Anderson

Personal information
- Full name: Anderson Roberto da Silva Luiz
- Date of birth: February 1, 1978 (age 47)
- Place of birth: Apucarana, Paraná, Brazil
- Height: 1.87 m (6 ft 2 in)
- Position(s): Striker

Youth career
- 1996–1997: Corinthians Alagoano

Senior career*
- Years: Team / Apps / (Gls)
- 1997–1998: Benfica / 0 / (0)
- 1997–1998: → Alverca (loan) / 2 / (0)
- 1998: Corinthians / 2 / (0)
- 1998: Náutico
- 1999–2002: Alverca / 65 / (11)
- 2002–2006: Benfica / 0 / (0)
- 2002–2003: → Moreirense (loan) / 4 / (0)
- 2002–2003: → Al-Rayan (loan)
- 2004–2006: Benfica B / 11 / (2)
- 2004: → Naval (loan) / 8 / (1)
- 2006: Portuguesa
- 2006: Londrina
- 2007: Ponte Preta / 3 / (1)
- 2007: Ituano / 9 / (1)
- 2008: Consadole Sapporo / 16 / (4)
- 2009: Liaoning F.C. / 18 / (10)
- 2010: Shenyang Dongjin / 19 / (7)
- Total:  / 138 / (30)

= Anderson (footballer, born 1978) =

Brazilian footballer

Anderson Roberto da Silva Luiz (born February 1, 1978), known simply Anderson is a retired Brazilian footballer who played as striker.
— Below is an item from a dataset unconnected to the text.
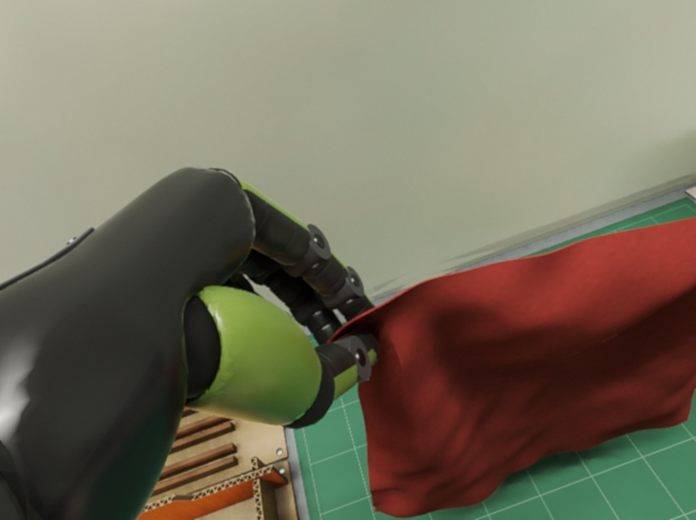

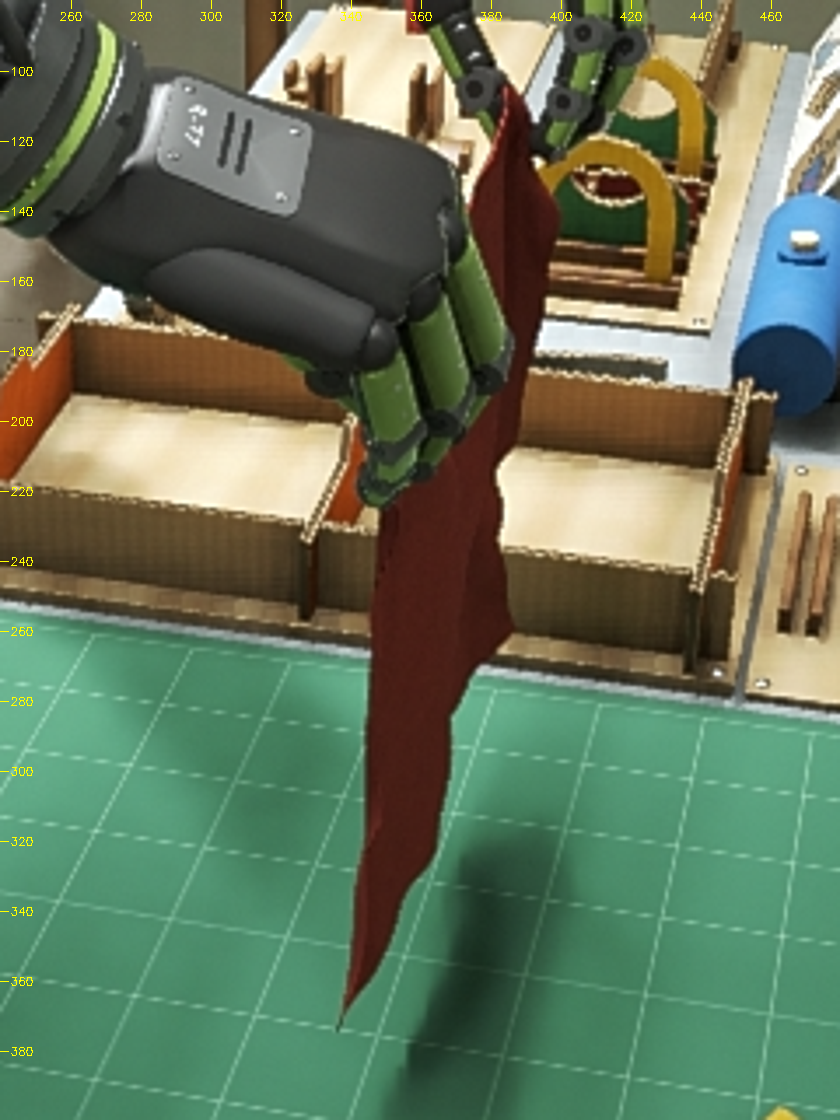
Having represented numerous clubs throughout his career, he was mainly associated with Alverca, playing there in 1997 and 1999 to 2002. He then moved to Benfica where he spent majority of time on loan spells or in the reserve team.

==Career==
Born in Apucarana, Paraná, Luiz began at Corinthians Alagoano in 1996. A year later, he moved to Benfica as part of a partnership between both clubs. Without him knowing, he was loaned to feeder team Alverca, competing in the Segunda Divisão de Honra. In his short spell there, he suffered a serious injury and returned to Brazil to heal, playing for Corinthians and Náutico in 1998.

In July 1999, he returned to Alverca, promising a different outcame: "My objective is to score a lot of goals. I came for that, to help Alverca stay in the top tier." He made his debut in the Primeira Liga on 22 August 1999, against Braga, and scored his first goal on 17 October, in a 2–1 win against Sporting CP. Two weeks later, he added a double against Benfica, in a 3–1 win against them, immediately sparking interest from both Sporting and Benfica. In 2000–01, Anderson was involved in a controversy with his manager Jesualdo Ferreira, after he reacted poorly to a 37th minute substitution. He scored just one goal in the season, being sideline for months due to injury. He remained at Alverca for a third season, and for the second time in Portugal, scored another double against Benfica, in a 3-2 loss on 30 September 2001.

In May 2002, Anderson expressed his desire to leave Alverca, due to the relegation to Segunda Liga: " I have been here for many years and I should not stay in this club, who was relegated, any longer. I think I am not staying, although I have nothing but good things to say about this club." A few days later, it was disclosed that he would join Benfica in the next season. Despite good performances in the pre-season, he was loaned to Moreirense in late August. His spell at Moreirense did not go well. In October, he was criticized by Manuel Machado for "lack of commitment" and "professionalism", with the striker expressing his desire to return to Benfica. In November, the situation deteriorated so much that he was suspended and ordered to practise away from the main team. A few days later, he returned to the training sessions with his teammates after apologizing for his behaviour. Still, two weeks later, he left the team and moved to Al-Rayan on another loan deal.

In 2003–04, Benfica could not find a club for him, so he spent the first six months on Benfica B. On 31 January 2004, he was loaned to Naval for the remainder of the season. After this loan, he spent 1 1/2 seasons at Benfica B, before signing with Portuguesa on 19 January 2006. In September 2006, he joined Londrina until the end of the year and in 2007, he moved to Ponte Preta and then Ituano. His final years of his career were at Consadole Sapporo in the J1 League and at Liaoning and Shenyang Dongjin in the Chinese second tier.